Hồi Phục by Phan Hồn Nhiên was the fiction book for this month. i didn’t like it much though. it gave off a cold, cruel, and hopeless feeling. as for non-fiction, i was reading one but it was rather long and i needed to be in a specific condition to read it, so i didn’t finish it on time.
my relationship was good. it had its ups and downs just like any other couples, but we gradually came to a place where we were both comfortable being alone and being together. i struggled with the doubts in my heart, and finally i understood how it could be incredibly difficult for people to manage the balance between closeness and distance for a relationship to work. all of us human have different levels of need for closeness and distance, it hardly matches, and it changes even by days. fortunately for me that both of us are introverts, so it took a bit of time to adjust but i got it – we need our alone time to recharge and do our own plans, and this in no way means that we don’t like the other person and don’t want to meet or spend time with the other person again. we simply need this space in order to breathe and to grow. when we were away from each other, i liked the gentle feeling when i missed him (when i did miss him, that is. there were times when i didn’t, because i had things to do). there are all sorts of possible feelings when you are in a relationship, and i don’t think it is necessary or healthy to miss the other person feverishly every single waking seconds of the day. and i learned to trust – trust that this man is a righteous person who is in a committed relationship with me, trust that he would be there for me and he got my back. who knows what the future will bring, but for now, we like each other, care about each other, and want to be with each other, and have the will to work things out together. this is all i have ever wanted.

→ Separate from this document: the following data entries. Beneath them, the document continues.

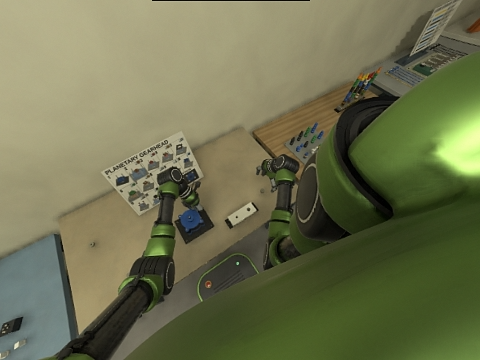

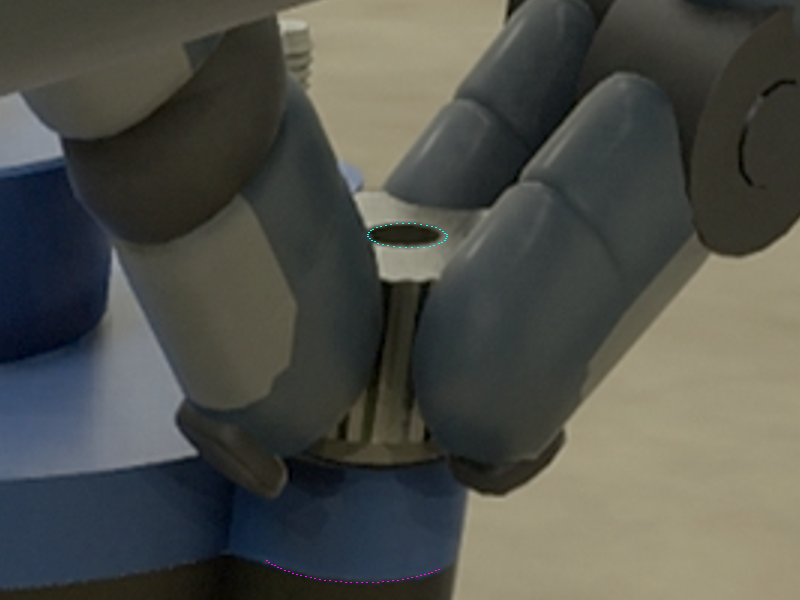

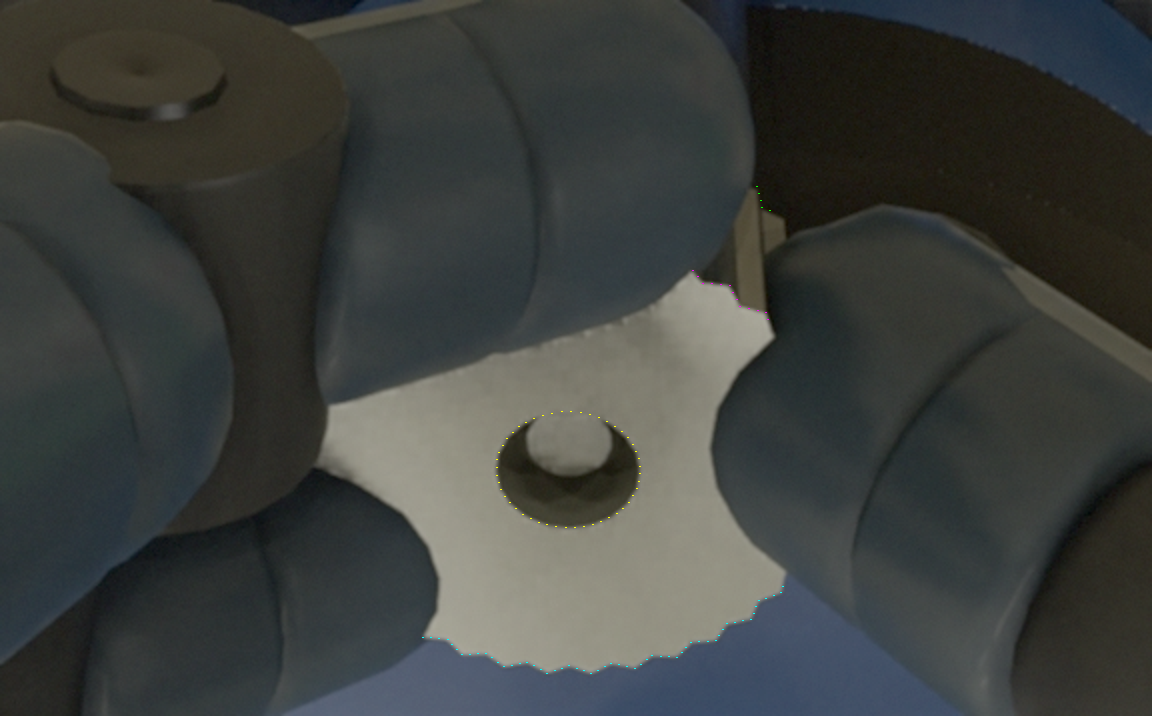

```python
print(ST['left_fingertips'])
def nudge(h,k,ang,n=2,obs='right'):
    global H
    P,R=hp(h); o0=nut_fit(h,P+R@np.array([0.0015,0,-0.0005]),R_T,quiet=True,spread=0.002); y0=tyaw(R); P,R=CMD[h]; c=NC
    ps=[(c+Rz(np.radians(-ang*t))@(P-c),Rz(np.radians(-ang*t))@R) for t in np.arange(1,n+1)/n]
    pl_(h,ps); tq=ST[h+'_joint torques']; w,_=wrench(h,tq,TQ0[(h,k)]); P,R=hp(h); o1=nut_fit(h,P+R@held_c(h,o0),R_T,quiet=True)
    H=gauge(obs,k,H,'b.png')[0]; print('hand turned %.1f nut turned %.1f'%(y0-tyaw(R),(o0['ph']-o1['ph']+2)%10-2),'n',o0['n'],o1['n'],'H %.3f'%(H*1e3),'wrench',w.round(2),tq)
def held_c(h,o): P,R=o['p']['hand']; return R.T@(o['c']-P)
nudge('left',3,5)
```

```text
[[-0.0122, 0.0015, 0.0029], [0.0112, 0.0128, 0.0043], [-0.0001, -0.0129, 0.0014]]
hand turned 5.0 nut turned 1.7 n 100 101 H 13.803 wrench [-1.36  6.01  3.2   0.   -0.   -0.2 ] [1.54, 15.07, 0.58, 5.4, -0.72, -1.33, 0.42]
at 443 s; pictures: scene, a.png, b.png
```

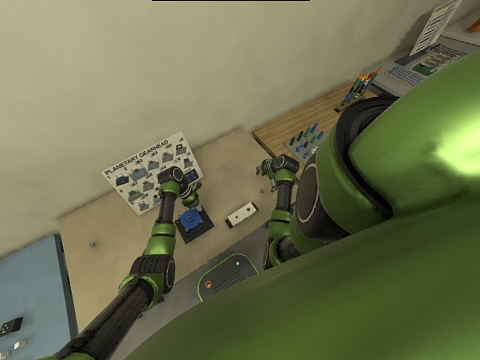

everything seems to be falling into places. i’m grateful.
Once the realization is accepted that even between the closest human beings infinite distances continue to exist, a wonderful living side by side can grow up, if they succeed in loving the distance between them which makes it possible for each to see the other whole against the sky.
— Rainer Maria Rilke, Letters
there were two new things in March.
firstly, Oanh stopped working to concentrate on studying and freelancing, and therefore i got a job thanks to her. i went with her to the working places and we worked together so that i could know where they were, how to get there, and how to do the job. it became a side job i did two days a week; it was physically demanding, but i was grateful for the opportunity and that i would have some income to provide for myself at least.
secondly, i helped Bear move to a new apartment. i also met one of his brothers and his brother’s friend. i found myself to be cleaning and moving all the time, which wasn’t necessarily a bad thing. at some point i realized i had been going out every single day, doing this and that. it was tiring, but whenever i had chance to rest, it felt all worth it.
i was in a bit of a slump with reading books – started reading many but none got me going for long. then to my surprise, i did finish one fiction and one non-fiction – “Bưu Thiếp Của Rừng” by Phan Hồn Nhiên (collection of short stories) and “Bird by Bird” by Anne Lamott. i liked both of them. “Bưu Thiếp Của Rừng” reminded me why i like reading fiction – sometimes, coincidentally, they give me the exact answer that i need, even before i know i need them. “Bird by Bird” was delightful. it made me laugh, and it soothed my soul.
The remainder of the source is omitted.